As humans, we naturally perceive low-dimensional data: one-dimensional sound waves, two-dimensional images and three-dimensional spatial objects. As data scientists, however, we often work with high-dimensional datasets, whose dimensions far exceed what we can easily imagine. In these spaces, intuition breaks down: distances behave strangely, and the distance to the nearest neighbor becomes almost equal to the distance to the farthest point. This is known as the curse of dimensionality, and it makes tasks like clustering or pattern detection extremely challenging. One solution is to reduce dimensionality while preserving the important structure of the data.

In this tutorial, we will:

1) Apply dimensionality reduction techniques that are especially good for:

• interpretation and preprocessing: PCA, Factor Analysis, ICA • visualization: t-SNE, UMAP • scalability with theoretical guarantees: Random Projections (plus Johnson-Lindenstrauss condition) • complex, high-dimensional data: Autoencoders and Variational Autoencoders (VAEs)

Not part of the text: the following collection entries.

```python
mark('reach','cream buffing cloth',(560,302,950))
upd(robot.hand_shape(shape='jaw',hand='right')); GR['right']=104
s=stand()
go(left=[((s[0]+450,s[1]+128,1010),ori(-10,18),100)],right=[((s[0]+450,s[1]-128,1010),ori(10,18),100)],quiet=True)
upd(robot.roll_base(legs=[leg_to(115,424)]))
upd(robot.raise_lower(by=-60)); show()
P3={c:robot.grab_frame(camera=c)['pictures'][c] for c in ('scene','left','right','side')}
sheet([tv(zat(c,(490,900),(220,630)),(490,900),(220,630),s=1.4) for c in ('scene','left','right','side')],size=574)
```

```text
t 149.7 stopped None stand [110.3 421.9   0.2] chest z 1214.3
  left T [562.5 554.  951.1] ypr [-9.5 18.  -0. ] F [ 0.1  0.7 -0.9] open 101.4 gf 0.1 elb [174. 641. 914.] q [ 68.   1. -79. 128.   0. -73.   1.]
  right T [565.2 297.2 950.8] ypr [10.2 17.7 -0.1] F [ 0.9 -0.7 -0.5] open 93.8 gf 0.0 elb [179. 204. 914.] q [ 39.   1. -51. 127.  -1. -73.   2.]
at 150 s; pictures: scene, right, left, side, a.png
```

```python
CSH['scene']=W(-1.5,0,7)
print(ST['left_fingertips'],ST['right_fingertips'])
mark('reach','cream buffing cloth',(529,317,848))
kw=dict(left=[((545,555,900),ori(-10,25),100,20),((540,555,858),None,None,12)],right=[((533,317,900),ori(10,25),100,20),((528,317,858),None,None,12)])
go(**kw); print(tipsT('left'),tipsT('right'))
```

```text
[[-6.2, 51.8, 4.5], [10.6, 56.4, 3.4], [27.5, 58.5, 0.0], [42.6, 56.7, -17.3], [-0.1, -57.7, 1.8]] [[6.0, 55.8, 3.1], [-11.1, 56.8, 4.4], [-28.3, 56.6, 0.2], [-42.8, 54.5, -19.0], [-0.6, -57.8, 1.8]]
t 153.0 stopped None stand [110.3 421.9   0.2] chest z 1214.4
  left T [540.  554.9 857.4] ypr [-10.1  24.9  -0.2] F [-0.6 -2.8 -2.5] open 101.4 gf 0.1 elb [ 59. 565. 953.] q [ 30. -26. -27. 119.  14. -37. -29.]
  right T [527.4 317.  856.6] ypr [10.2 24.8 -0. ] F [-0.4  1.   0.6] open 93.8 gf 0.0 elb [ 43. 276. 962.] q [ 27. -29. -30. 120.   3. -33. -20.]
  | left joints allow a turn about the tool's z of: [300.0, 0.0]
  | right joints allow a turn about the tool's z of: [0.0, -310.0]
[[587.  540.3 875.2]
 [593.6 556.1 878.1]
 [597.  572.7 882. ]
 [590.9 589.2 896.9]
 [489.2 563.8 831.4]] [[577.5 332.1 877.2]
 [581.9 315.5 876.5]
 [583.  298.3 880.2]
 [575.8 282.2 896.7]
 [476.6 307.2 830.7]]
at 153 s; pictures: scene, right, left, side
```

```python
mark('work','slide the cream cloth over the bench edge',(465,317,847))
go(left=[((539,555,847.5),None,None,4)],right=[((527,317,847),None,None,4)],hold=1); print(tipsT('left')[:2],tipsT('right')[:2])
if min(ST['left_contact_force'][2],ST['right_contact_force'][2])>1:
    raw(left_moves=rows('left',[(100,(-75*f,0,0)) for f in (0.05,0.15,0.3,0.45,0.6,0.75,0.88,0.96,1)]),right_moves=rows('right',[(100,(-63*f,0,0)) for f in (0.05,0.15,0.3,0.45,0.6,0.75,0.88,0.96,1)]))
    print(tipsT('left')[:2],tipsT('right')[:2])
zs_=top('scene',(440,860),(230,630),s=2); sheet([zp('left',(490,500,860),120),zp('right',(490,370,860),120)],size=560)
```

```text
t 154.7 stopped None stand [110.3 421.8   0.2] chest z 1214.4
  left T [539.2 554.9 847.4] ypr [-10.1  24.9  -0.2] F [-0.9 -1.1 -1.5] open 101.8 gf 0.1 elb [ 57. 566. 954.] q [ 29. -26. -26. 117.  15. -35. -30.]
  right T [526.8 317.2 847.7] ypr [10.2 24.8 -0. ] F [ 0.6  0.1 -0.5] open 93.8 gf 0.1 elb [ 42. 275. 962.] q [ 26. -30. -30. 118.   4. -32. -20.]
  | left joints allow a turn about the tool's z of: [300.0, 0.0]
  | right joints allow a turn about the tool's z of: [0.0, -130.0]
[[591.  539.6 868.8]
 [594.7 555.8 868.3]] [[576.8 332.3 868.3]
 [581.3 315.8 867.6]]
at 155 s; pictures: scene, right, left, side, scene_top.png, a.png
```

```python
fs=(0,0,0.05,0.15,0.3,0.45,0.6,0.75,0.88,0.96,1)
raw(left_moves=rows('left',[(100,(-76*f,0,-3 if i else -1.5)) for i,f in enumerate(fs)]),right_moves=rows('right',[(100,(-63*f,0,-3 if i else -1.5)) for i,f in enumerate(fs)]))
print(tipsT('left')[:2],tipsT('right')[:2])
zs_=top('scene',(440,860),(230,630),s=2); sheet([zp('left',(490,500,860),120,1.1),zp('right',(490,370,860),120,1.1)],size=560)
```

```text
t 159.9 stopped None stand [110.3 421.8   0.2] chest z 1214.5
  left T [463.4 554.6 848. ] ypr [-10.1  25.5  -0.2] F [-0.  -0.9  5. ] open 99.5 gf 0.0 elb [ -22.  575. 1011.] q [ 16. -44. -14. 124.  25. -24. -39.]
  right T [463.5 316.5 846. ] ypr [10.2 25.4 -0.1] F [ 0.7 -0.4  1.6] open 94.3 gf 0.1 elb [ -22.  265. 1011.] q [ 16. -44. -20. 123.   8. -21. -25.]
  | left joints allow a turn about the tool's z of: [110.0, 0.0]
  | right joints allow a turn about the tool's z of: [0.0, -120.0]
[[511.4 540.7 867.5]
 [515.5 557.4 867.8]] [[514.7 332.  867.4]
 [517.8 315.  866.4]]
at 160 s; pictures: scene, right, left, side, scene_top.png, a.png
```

2) Use lower-dimensional representations of datasets to:

• visualize • cluster • identify statistically independent components

This tutorial enables participants to apply, compare and interpret different dimensionality reduction methods on real high-dimensional datasets.

About the Speaker

Evzenie Coupkova

Evzenie Coupkova

Purdue Math PhD

Evzenie Coupkova holds a PhD in Mathematics from Purdue University and specializes in statistical learning theory, machine learning, and high-dimensional data analysis. Her research explores the dimensionality reduction, proportion of high-accuracy models and generalizability in connection with randomness and dataset labels. She has collaborated with industry partners and presented her work at conferences including IPAM-UCLA and SIAM MDS, blending mathematical rigor with practical data science applications.